In the 21st century, most things are digitized. This can be both a great asset, and a terrible clutch for people in the modern working world.
Writing skills such as grammar, punctuation, sentence structure, proofreading, editing, and overall composure have taken a backseat to being an attractive employee, unless you’re working specifically in a field that requires these skills. Oftentimes, these skills are taught on the job, as they fluctuate by the company, but overall, a good set of writing skills can help you succeed right out of the gate as an employee.
For example, take your resume and any email correspondence between you and a future or current employer. If you don’t have writing skills, you can’t easily communicate your ideas, thoughts, or notations. A resume should be direct, to the point, and have relevant information; without writing skills, you can’t easily determine what information is relevant, nor can you determine what concise language would be best to use, since resumes are often adjusted per job application. Though they all contain similar or even the same information, highlighting certain skills, assets, certifications, or licensures can easily help you get an interview.

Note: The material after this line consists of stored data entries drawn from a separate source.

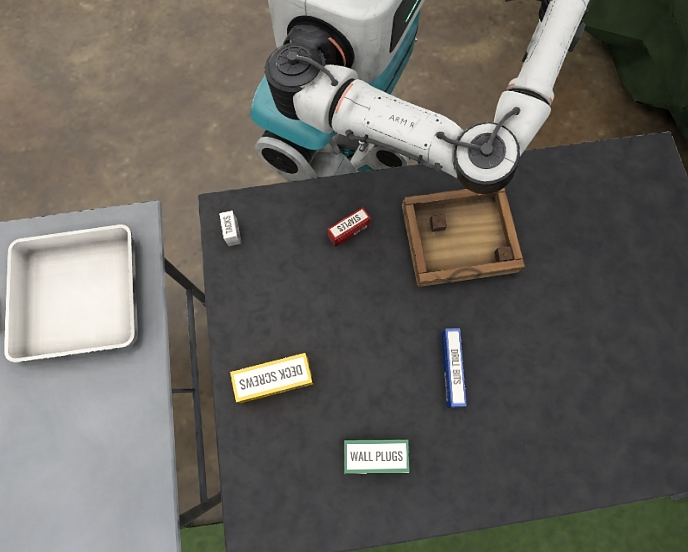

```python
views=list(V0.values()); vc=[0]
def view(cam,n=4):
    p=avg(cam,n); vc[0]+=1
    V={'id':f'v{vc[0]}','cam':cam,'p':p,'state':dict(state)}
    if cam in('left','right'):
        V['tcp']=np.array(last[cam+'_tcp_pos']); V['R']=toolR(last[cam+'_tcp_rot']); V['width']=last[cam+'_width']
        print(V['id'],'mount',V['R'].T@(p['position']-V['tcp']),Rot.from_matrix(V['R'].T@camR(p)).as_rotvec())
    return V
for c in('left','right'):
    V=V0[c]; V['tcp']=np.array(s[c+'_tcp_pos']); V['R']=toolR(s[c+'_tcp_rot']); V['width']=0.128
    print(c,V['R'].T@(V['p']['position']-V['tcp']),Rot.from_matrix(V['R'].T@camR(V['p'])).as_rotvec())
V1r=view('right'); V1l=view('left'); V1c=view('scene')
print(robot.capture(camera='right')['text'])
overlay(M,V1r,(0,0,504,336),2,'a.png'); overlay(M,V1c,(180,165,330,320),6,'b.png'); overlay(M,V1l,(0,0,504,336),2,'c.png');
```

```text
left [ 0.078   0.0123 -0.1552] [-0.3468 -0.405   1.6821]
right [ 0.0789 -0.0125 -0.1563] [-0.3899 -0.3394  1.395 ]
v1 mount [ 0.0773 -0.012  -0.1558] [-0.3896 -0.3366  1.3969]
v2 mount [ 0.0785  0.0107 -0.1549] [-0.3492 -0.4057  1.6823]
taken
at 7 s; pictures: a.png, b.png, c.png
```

Writing skills also translate to listening and communicating skills. Communication is key in any functional work environment; whether it’s through email, over text or the phone, or face-to-face, humans thrive and succeed with communication. Work environments require similar communication as a resume does; concise, clear, direct. Having a higher degree of writing skills also teaches you to listen. You’re more open to what people have to say because you can reiterate it to them in a way that makes sense to the both of you.
Even in the Twenty-First Century, writing skills are a vital part of any functional company.